Circonstance : Voyage au Maroc de Philippe Douste-Blazy le 12 juillet 2005 : entretiens avec le Roi Mohammed VI et son homologue Mohamed Benaïssa

Texte intégral

A l'issue de ma visite au Maroc, je voudrais remercier vivement Sa Majesté le Roi Mohammed VI, les autorités marocaines, en particulier M. Benaïssa, pour leur accueil très chaleureux, témoignage, s'il en fallait, de la qualité exceptionnelle de la relation franco-marocaine. J'aime ce pays. J'y suis venu souvent, parfois en vacances, parfois d'ailleurs, à l'époque où j'étais cardiologue, pour y travailler. Vous avez de très grands cardiologues ici, de très bons médecins. Voilà, j'aime ce pays, et je voulais vous le dire très franchement avec beaucoup de sincérité.
De mon entretien avec Sa Majesté le Roi, ainsi qu'avec mon homologue, M. Mohamed Benaïssa, je retiens tout d'abord une volonté commune de continuer à approfondir notre partenariat stratégique, dans la lignée de la visite d'Etat du président de la République. Notre dialogue politique est dense, confiant, rythmé par des échéances majeures, essentiellement la septième rencontre des chefs de gouvernement à Rabat les 26 et 27 septembre prochain. Le Maroc et la France partagent une vision commune des grands problèmes internationaux et des défis régionaux.

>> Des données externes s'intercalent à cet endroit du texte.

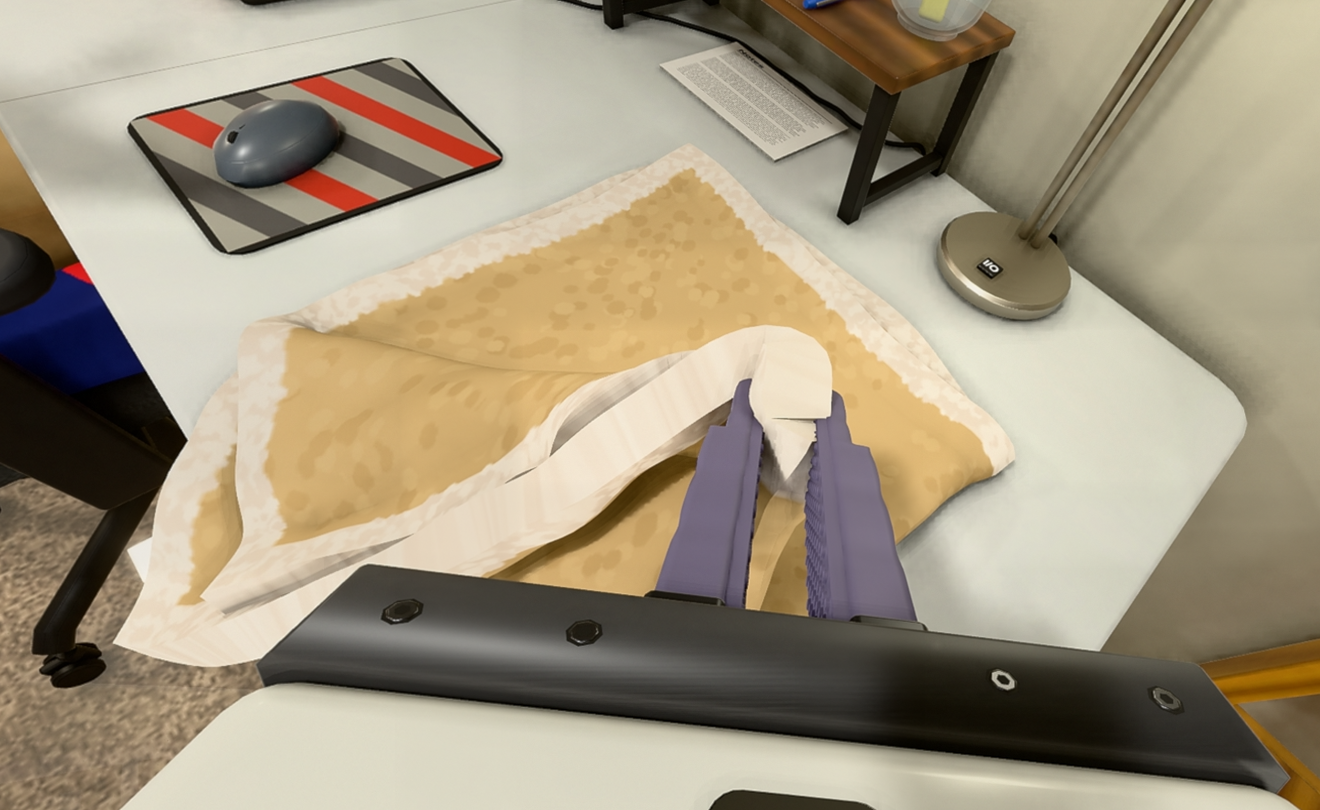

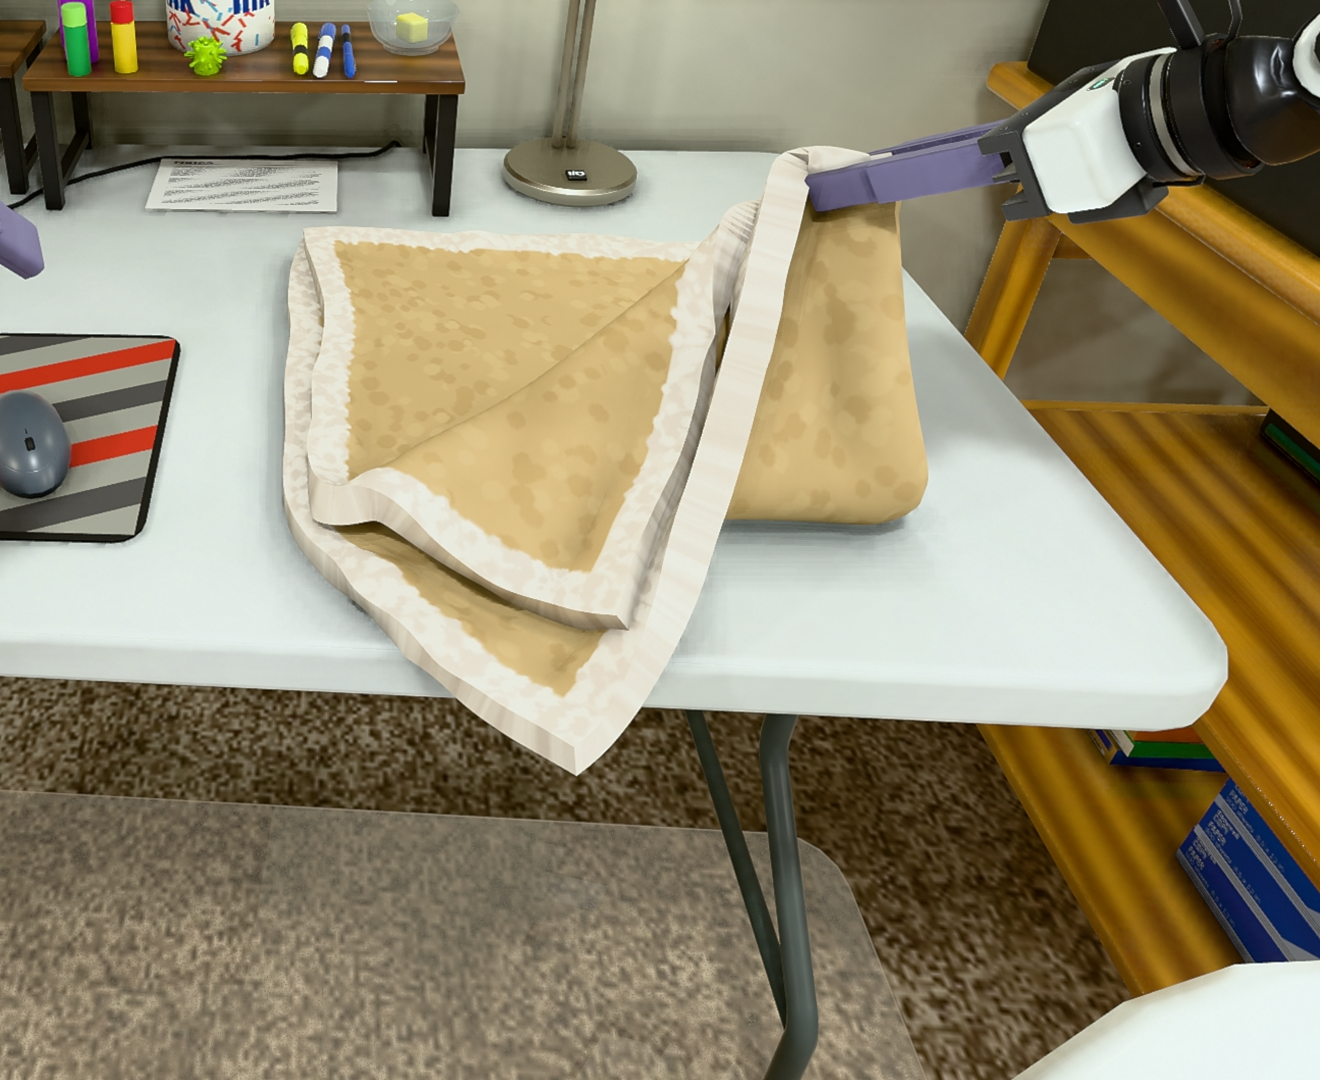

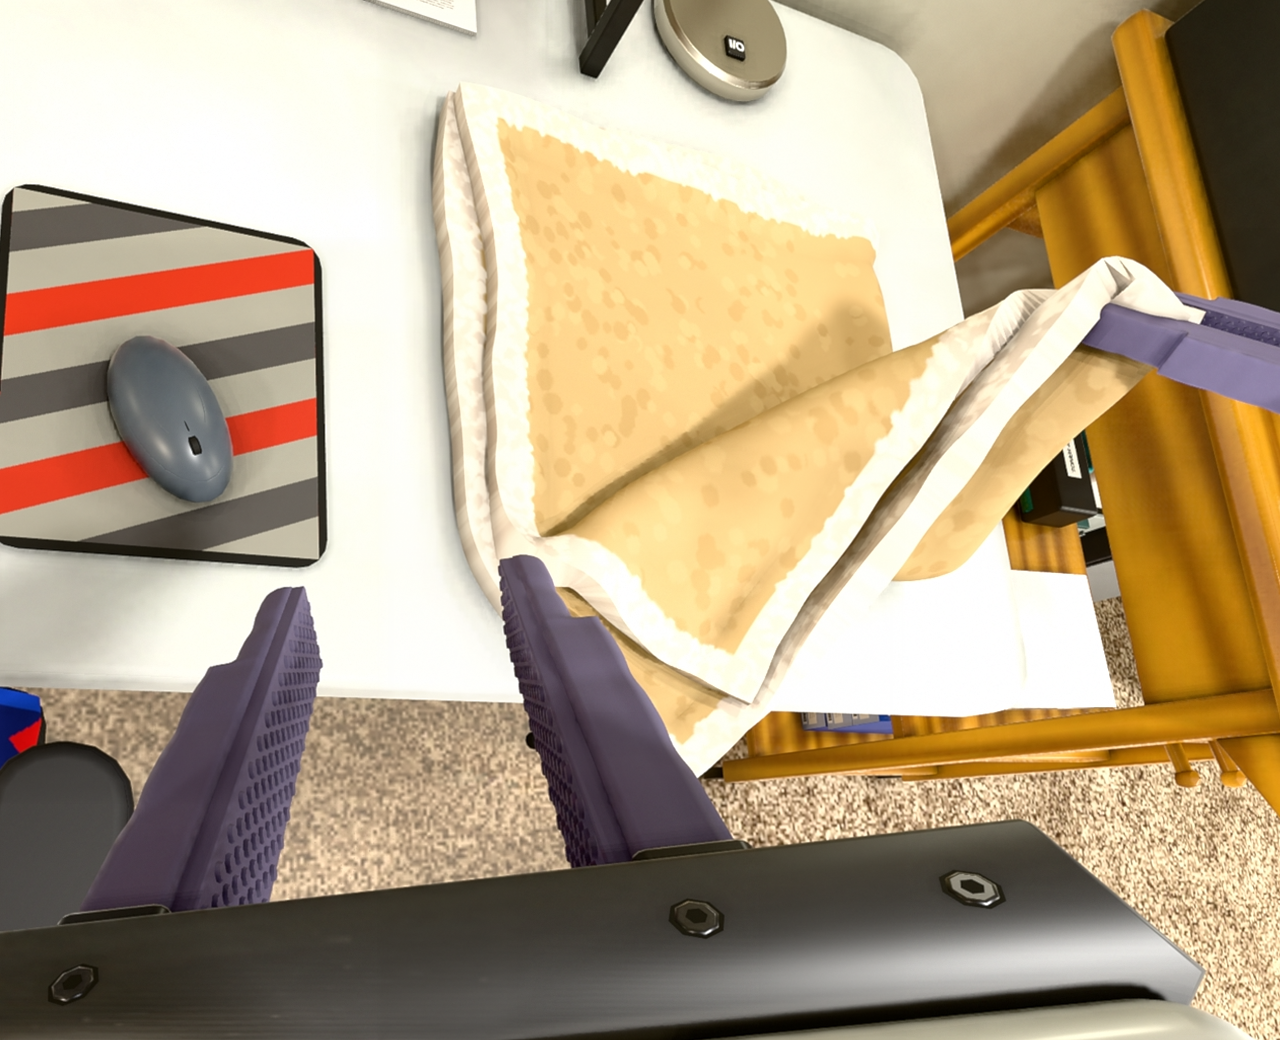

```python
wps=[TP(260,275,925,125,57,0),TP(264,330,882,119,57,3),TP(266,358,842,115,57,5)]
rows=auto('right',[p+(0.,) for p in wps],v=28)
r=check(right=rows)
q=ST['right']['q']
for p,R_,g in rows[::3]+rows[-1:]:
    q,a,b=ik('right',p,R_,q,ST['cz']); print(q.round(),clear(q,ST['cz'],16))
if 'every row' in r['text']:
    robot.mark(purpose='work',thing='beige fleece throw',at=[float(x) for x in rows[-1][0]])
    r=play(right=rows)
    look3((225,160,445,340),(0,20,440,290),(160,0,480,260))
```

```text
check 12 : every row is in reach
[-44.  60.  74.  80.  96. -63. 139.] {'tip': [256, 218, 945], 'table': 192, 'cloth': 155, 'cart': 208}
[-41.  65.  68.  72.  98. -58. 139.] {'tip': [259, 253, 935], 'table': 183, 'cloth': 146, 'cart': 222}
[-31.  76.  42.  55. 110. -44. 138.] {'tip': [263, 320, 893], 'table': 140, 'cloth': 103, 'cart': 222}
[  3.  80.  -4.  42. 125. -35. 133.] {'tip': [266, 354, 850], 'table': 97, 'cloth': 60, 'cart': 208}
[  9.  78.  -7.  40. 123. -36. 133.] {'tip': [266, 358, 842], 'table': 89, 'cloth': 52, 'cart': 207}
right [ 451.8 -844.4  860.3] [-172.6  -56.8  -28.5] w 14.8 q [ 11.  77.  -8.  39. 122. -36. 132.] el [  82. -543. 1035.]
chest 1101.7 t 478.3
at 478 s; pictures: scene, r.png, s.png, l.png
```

Sur le plan bilatéral, nous serons heureux d'être à vos côtés, l'année prochaine, pour le cinquantième anniversaire de l'indépendance. Toujours sur le plan bilatéral, nous serons très heureux de voir avec vous comment moderniser notre convention d'entraide judiciaire pour être plus efficaces contre la criminalité transfrontière. Bien évidemment, nous travaillerons aussi avec vous dans le domaine social.

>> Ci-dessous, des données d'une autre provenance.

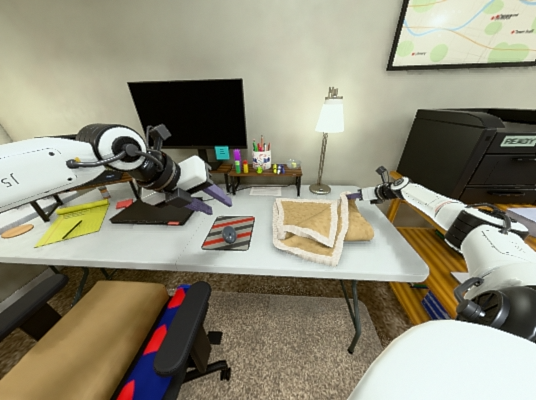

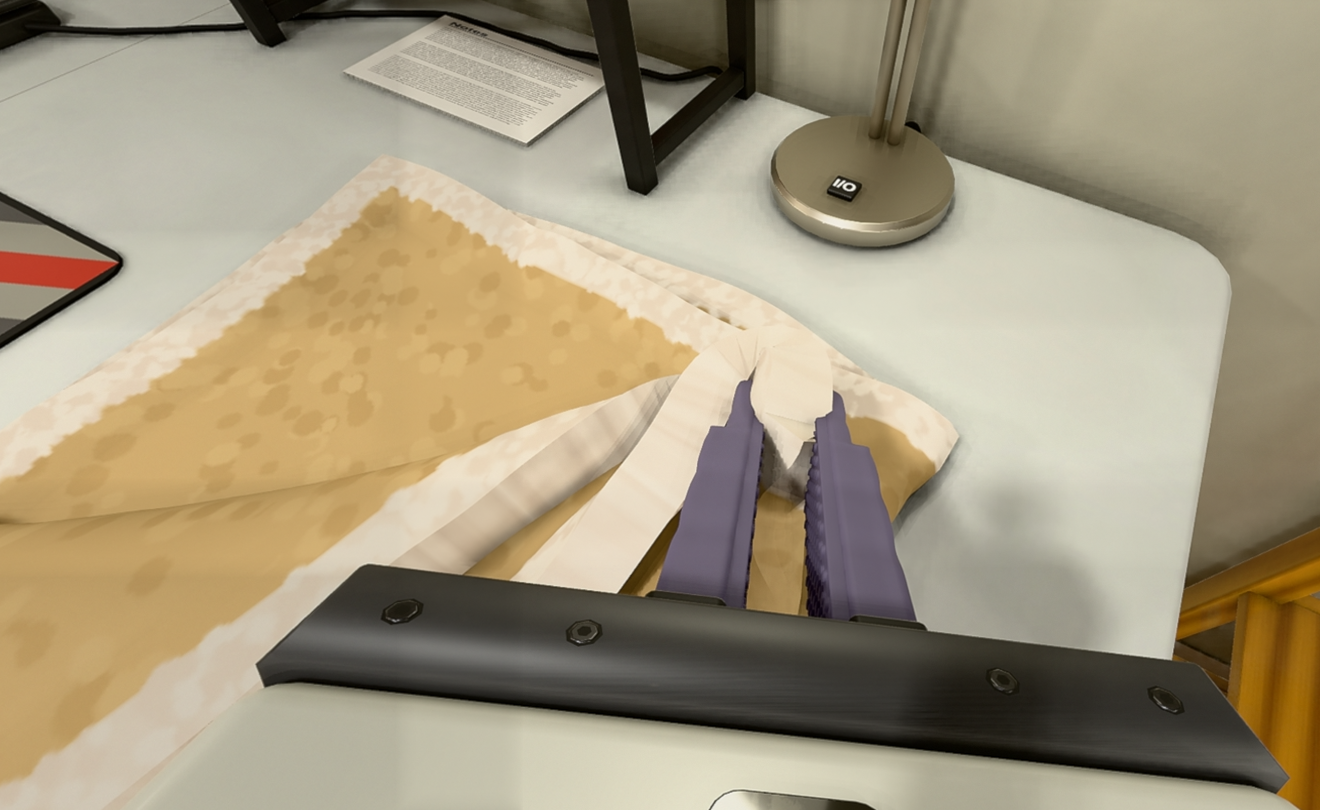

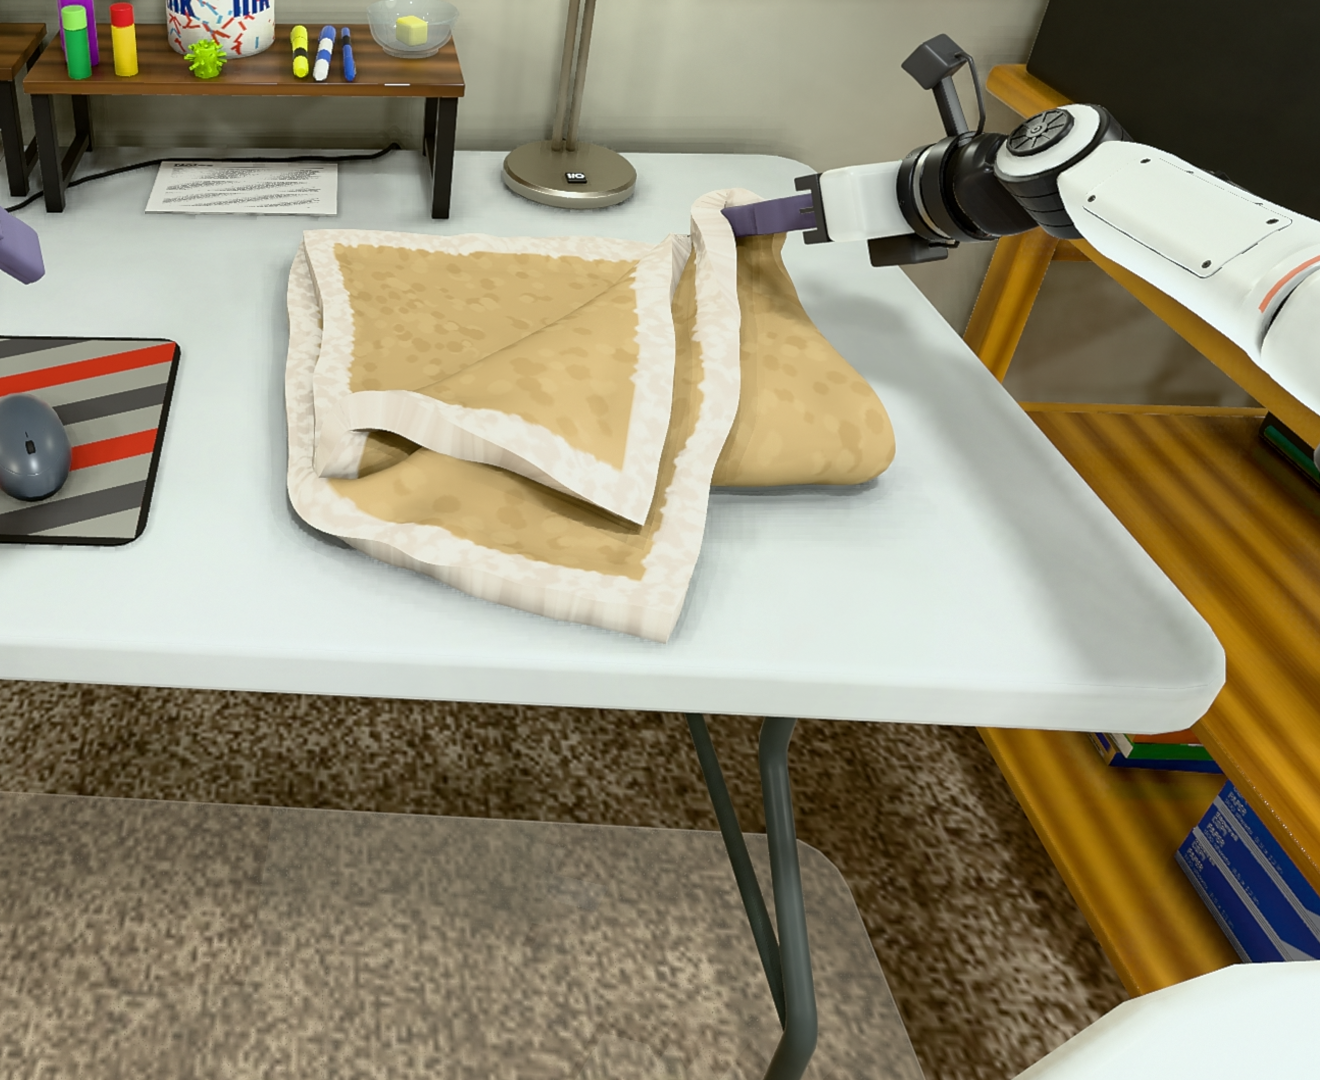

Je connais tout l'effort de modernisation du secteur hospitalier, la généralisation de la couverture sociale que vous souhaitez, et puis puisque nous sommes dans le domaine social et dans celui de la santé, je voudrais saluer le ministre de la Santé avec lequel j'avais travaillé, il y a encore quelques semaines, sur un projet que Sa Majesté le Roi et le président de la République ont voulu défendre il y a plusieurs mois : la mise en place d'un centre de recherche sur les maladies infectieuses, sur les maladies émergentes. Vous savez qu'aujourd'hui la tuberculose, par exemple, est une maladie infectieuse qui revient dans certains continents, en Europe, mais aussi en Afrique, en plus du sida, ou d'autres maladies. Donc, nous serions heureux d'un partenariat. Je suis venu ici avec le professeur Claude Griscelli et avec François Chieze, qui travaillent avec moi sur ces sujets.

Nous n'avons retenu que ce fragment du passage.